Michael Campbell Frederick (6 May 1927 - 18 June 2014) was a Barbadian cricketer who played one Test for the West Indies in 1954 and first-class cricket for Barbados in 1944–45, Derbyshire in 1949 and Jamaica in 1953–54.

Frederick was born at Mile and a Quarter, St Peter, Barbados. He was educated at The Lodge School, well known as the cradle of cricket in Barbados, where he benefited from the coaching of Leslie Arthur "Bessie" Walcott. He played as a 17-year-old for Barbados in 1944–45, playing one first-class match against British Guiana.

He went to England in time for the 1946 season and played an assortment of friendly matches for Derbyshire. He played for the Swarkestone Cricket Club, and from 1948 to 1950 he played for Derbyshire's second team, alongside fellow Barbadian Laurie Johnson. Johnson played fairly regularly in the first team in the 1949 season, but Frederick played only two first-class games, in one of which he was top scorer with 84.

Frederick next appeared in first-class cricket in the West Indies in 1953–54, playing in two matches for Jamaica against the MCC tourists.
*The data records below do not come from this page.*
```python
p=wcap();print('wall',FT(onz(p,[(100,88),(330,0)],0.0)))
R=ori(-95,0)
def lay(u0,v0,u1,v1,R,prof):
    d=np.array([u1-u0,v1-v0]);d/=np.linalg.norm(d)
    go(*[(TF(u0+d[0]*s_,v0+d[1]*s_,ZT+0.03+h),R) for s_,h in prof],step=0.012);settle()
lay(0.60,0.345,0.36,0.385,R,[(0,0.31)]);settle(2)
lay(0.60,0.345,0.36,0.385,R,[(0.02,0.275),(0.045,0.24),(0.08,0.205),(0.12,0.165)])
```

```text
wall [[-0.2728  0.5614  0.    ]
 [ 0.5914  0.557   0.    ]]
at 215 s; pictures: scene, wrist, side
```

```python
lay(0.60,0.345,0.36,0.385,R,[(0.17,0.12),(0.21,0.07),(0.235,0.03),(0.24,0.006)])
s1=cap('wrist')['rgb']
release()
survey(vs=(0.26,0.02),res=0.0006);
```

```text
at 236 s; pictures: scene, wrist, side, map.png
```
He scored a 50 in each match, and was drafted as an opening batsman for the First Test against England in 1954 at Sabina Park, Kingston. He scored 30 in the second innings after a duck in the first innings, and West Indies won the match by 140 runs. Frederick was dropped for the Second Test, and did not play first-class cricket again.

He died after a fall. He was survived by his wife Eva, a sister of R. James deRoux, and their children Andrew, Charles and Catherine.

His cousin Robin Bynoe also played for the West Indies.